W wyniku tego wszystkiego czujemy się źle psychicznie, mamy zły nastrój i nie bawimy się dobrze. Co więcej, wizja kolejnego pół roku, kiedy nie czeka nas napływ energii w postaci słońca, też nie do końca poprawia nam nastrój.
Wszystko to może towarzyszyć tzw. jesiennej depresji.
Wskazówki, jak pokonać jesienną chandrę
Zapomnij o antydepresantach. W tym przypadku zdecydowanie nie są one potrzebne, a pomoże kilka dobrych nawyków i dobry styl życia.
- Wystarczająca ilość snu - To prawdopodobnie absolutna podstawa. Jeśli jesteś zmęczony, niewyspany lub zaspany, nie będziesz w dobrym nastroju. Powinieneś spać 7-9 godzin bez zakłóceń. Nie więcej, nie mniej. Najlepiej w nocy. Jeśli masz problemy z zasypianiem, spróbuj wypić przed snem herbatę z melisy lub lawendy. Zdecydowanie nie zasypiaj przy włączonym telewizorze lub świetle.
- Odpoczynek - Oprócz wystarczającej ilości snu, musisz także odpocząć i zrelaksować się. I mam tu na myśli prawdziwy odpoczynek, a nie zwlekanie. Prokrastynacja sprawia, że jesteś w jeszcze gorszym nastroju. Naprawdę odpoczywaj celowo. Zrób sobie filiżankę herbaty lub kieliszek wina. Obejrzyj film, poczytaj książkę, namaluj obraz, weź kąpiel, skorzystaj z masażu... Po prostu rób to, co sprawia Ci przyjemność, za czym tęsknisz, co chciałbyś robić. Realizuj swoje hobby.

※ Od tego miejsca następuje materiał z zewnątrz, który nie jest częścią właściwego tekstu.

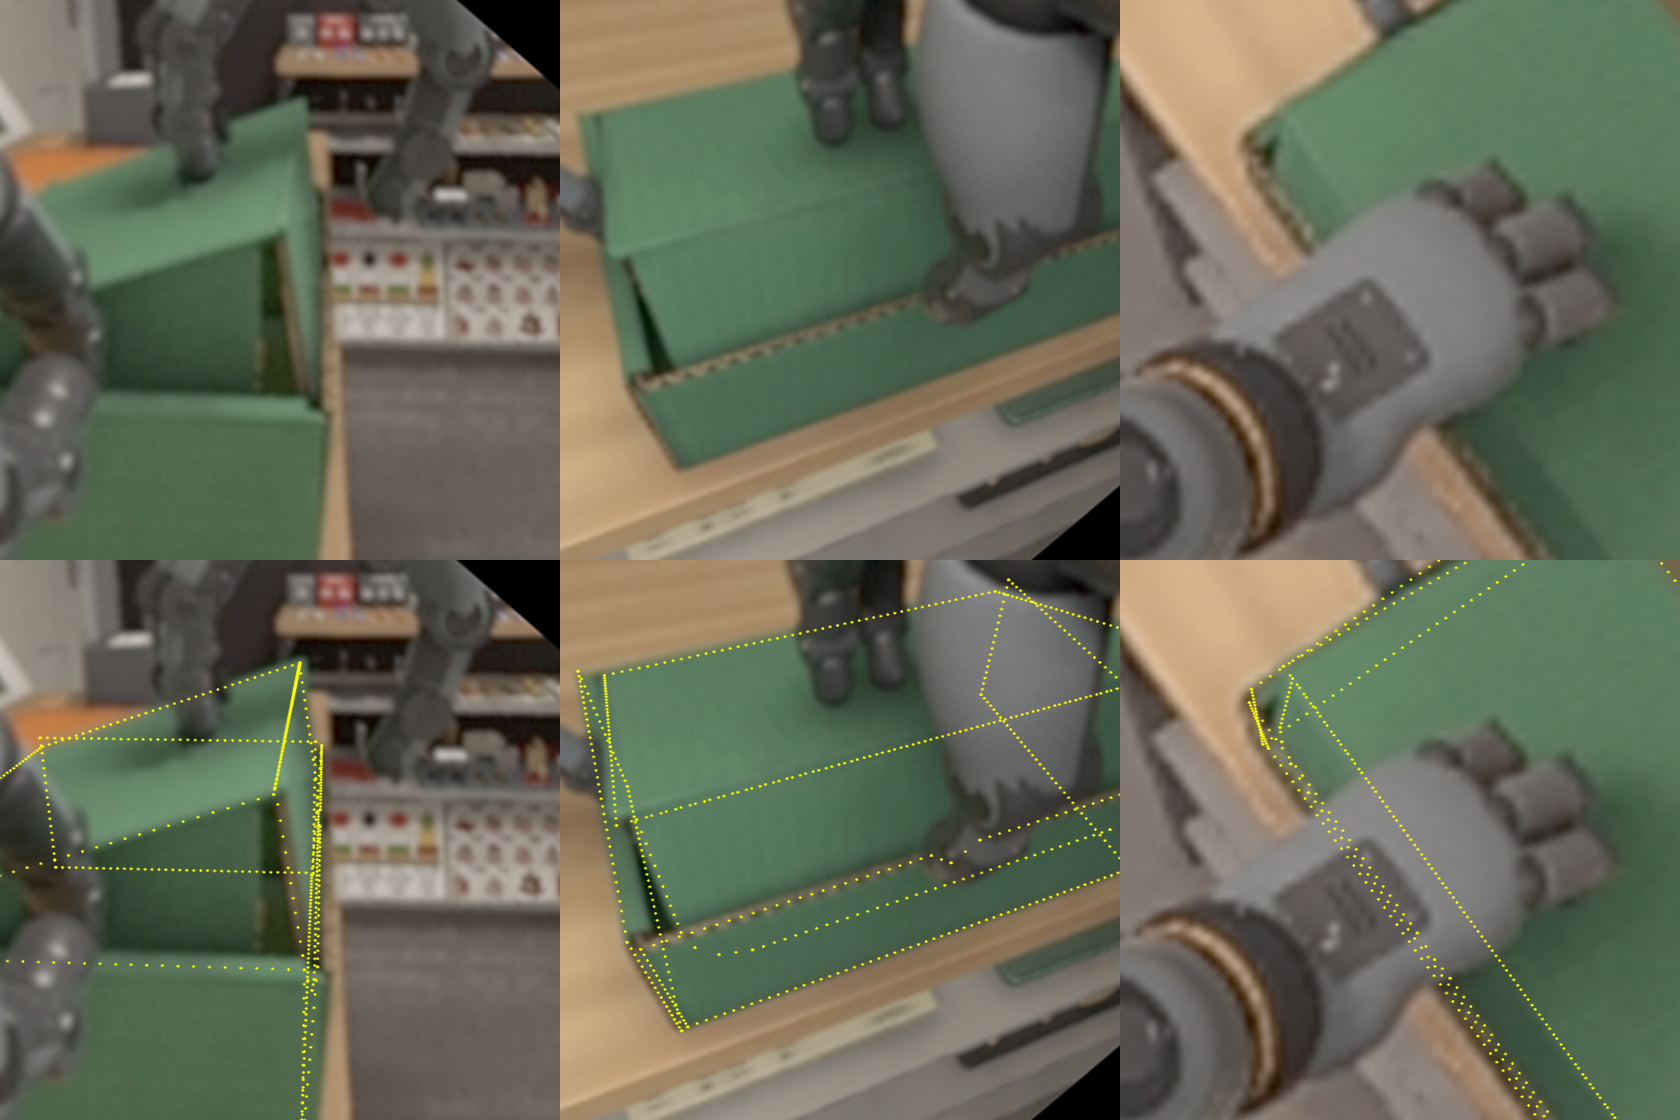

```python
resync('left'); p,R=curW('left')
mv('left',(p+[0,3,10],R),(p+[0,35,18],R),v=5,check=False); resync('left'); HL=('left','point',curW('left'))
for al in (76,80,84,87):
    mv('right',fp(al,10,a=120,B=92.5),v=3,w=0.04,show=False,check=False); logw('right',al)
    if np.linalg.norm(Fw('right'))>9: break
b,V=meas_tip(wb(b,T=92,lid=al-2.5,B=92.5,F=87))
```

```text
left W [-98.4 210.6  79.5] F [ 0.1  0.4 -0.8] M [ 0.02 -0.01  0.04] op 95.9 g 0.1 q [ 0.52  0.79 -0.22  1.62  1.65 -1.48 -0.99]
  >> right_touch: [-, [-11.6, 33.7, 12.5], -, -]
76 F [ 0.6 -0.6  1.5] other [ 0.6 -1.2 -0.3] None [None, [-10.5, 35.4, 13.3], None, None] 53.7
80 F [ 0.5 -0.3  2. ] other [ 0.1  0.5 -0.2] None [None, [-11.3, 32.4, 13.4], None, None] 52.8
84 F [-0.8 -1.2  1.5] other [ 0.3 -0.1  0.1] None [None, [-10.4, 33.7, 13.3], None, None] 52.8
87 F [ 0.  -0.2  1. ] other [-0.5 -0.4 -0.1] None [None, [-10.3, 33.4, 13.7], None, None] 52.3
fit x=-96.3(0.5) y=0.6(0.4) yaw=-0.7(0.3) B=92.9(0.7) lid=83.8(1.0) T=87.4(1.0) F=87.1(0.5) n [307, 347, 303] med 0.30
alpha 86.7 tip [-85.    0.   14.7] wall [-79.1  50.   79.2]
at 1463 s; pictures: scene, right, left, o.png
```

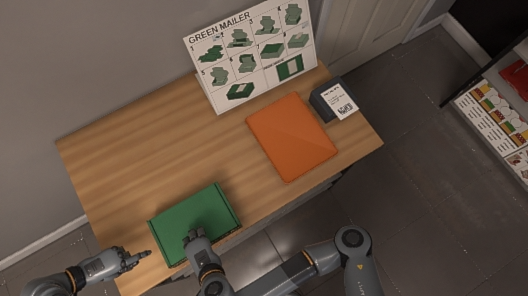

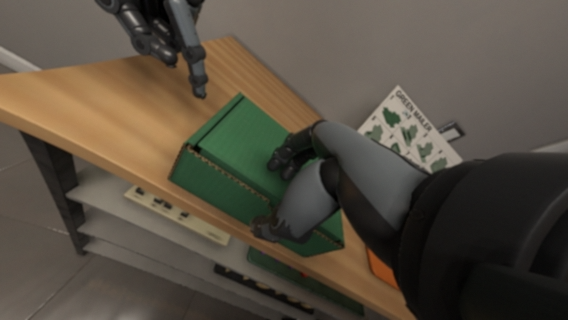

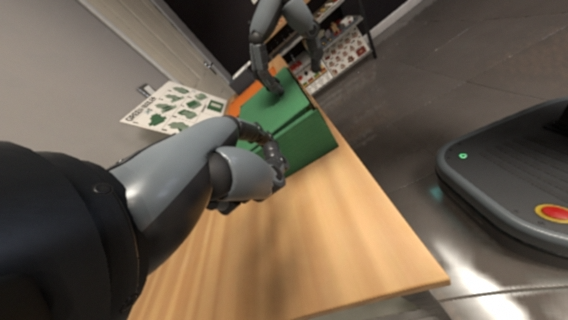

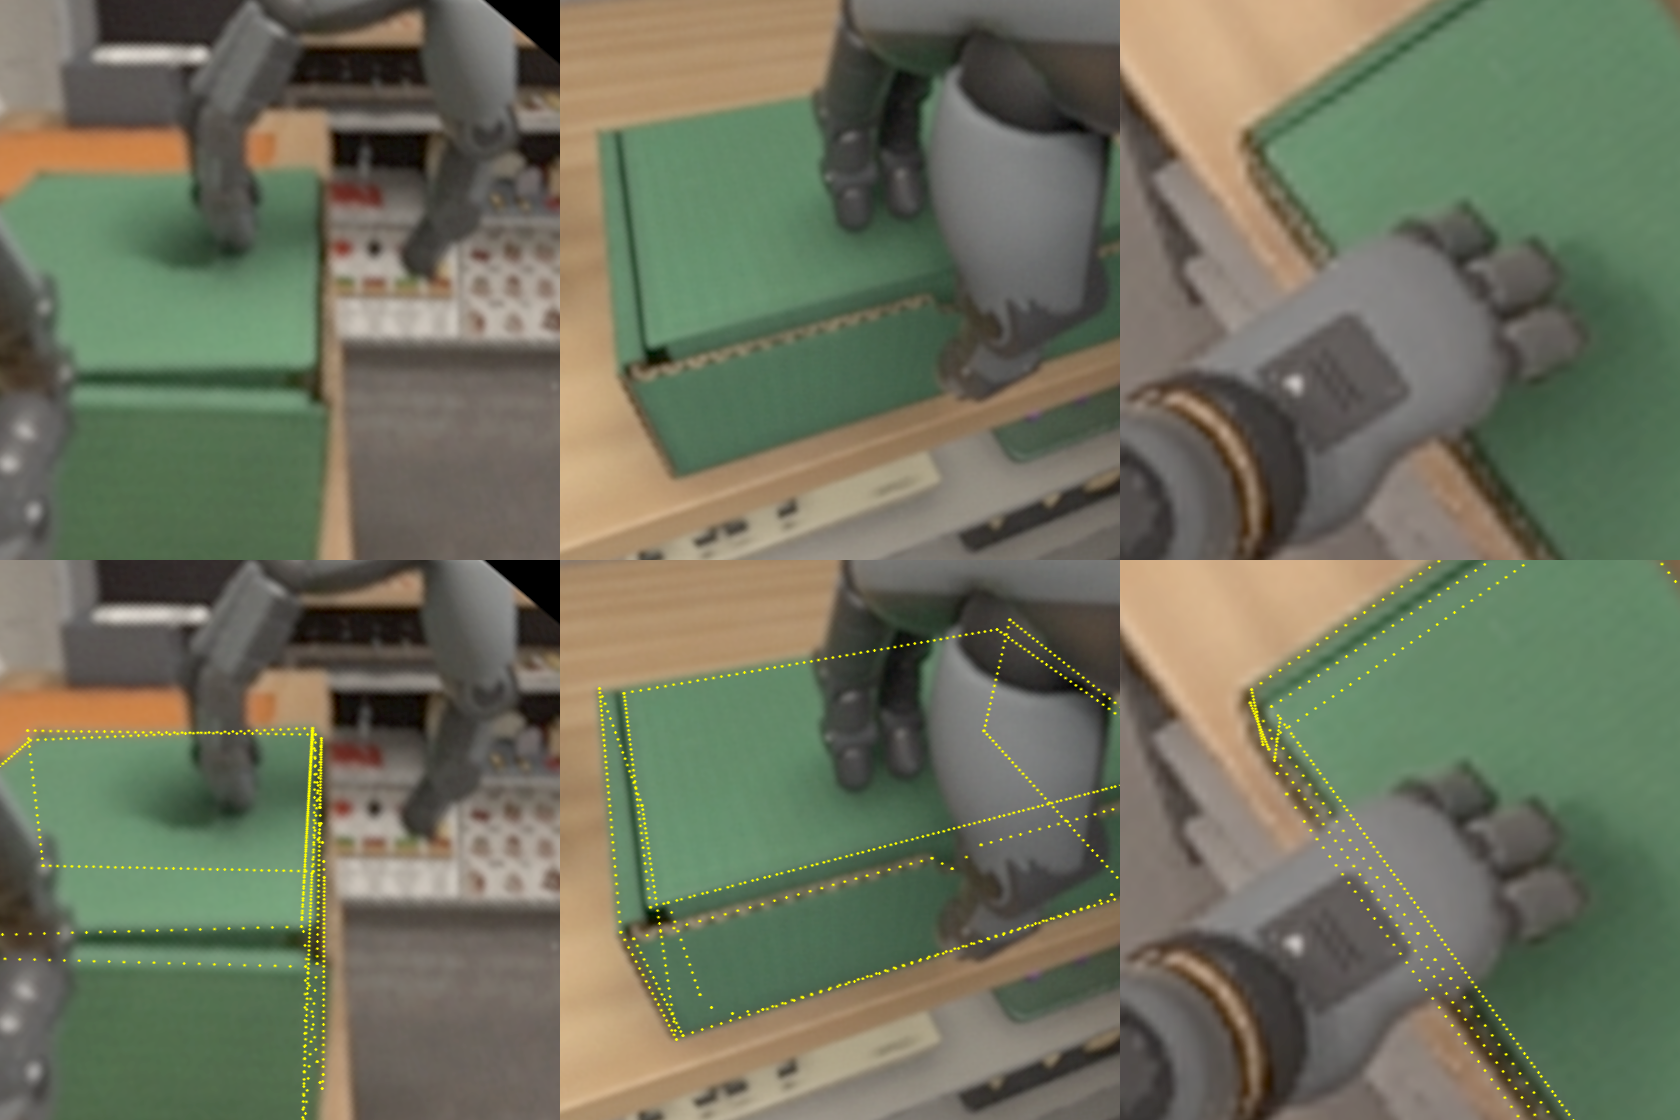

- Nie zatrzymuj się - Tak, znowu ruch. Kiedy uprawiasz sport, do Twojej krwi uwalniane są tak zwane "hormony szczęścia", które sprawiają, że czujesz się lepiej. Wystarczy krótki spacer lub taniec.
- Wyjdź. - Spróbuj spędzać dni na łonie natury. Nie tylko wiosna i lato są piękne i regenerujące. Nawet jesienny las i zimowy krajobraz mają coś do zaoferowania. I świeże powietrze.
- Właściwa dieta i suplementy - Regularnie jedz owoce i warzywa. Twoje ciało musi uzupełniać witaminy i minerałyzwłaszcza witaminę C i witaminę D. Naturalny wysokiej jakości suplementy diety może również dostarczyć niezbędnych substancji, które poprawią nasz nastrój i dodadzą energii. Powiedzenie, które zostało powiedziane setki razy, ma tutaj zastosowanie: w zdrowym ciele, zdrowy duch:-)
- Raduj się - A nawet małe rzeczy. Chwal siebie, uśmiechaj się. Każdego dnia staraj się pamiętać, za co jesteś wdzięczny. Każdego wieczoru podsumuj, co udało ci się osiągnąć danego dnia.
Śmiech - Nawet najmniejsze żarty. Przy najmniejszej okazji. Zobaczysz, jak uzdrawiający jest śmiech. Ale uważaj, to nie powinien być złośliwy śmiech.